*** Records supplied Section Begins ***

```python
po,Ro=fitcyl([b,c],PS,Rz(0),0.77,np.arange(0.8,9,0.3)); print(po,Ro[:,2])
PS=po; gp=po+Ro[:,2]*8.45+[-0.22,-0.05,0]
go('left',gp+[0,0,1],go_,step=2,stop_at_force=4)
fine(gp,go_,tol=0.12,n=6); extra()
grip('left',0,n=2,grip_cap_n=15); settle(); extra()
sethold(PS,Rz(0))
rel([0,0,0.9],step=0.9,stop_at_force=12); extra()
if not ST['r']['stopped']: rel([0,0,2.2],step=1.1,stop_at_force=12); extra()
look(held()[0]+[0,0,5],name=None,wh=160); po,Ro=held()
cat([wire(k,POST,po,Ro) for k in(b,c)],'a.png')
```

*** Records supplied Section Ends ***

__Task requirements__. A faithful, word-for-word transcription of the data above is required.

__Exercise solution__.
```python
po,Ro=fitcyl([b,c],PS,Rz(0),0.77,np.arange(0.8,9,0.3)); print(po,Ro[:,2])
PS=po; gp=po+Ro[:,2]*8.45+[-0.22,-0.05,0]
go('left',gp+[0,0,1],go_,step=2,stop_at_force=4)
fine(gp,go_,tol=0.12,n=6); extra()
grip('left',0,n=2,grip_cap_n=15); settle(); extra()
sethold(PS,Rz(0))
rel([0,0,0.9],step=0.9,stop_at_force=12); extra()
if not ST['r']['stopped']: rel([0,0,2.2],step=1.1,stop_at_force=12); extra()
look(held()[0]+[0,0,5],name=None,wh=160); po,Ro=held()
cat([wire(k,POST,po,Ro) for k in(b,c)],'a.png')
```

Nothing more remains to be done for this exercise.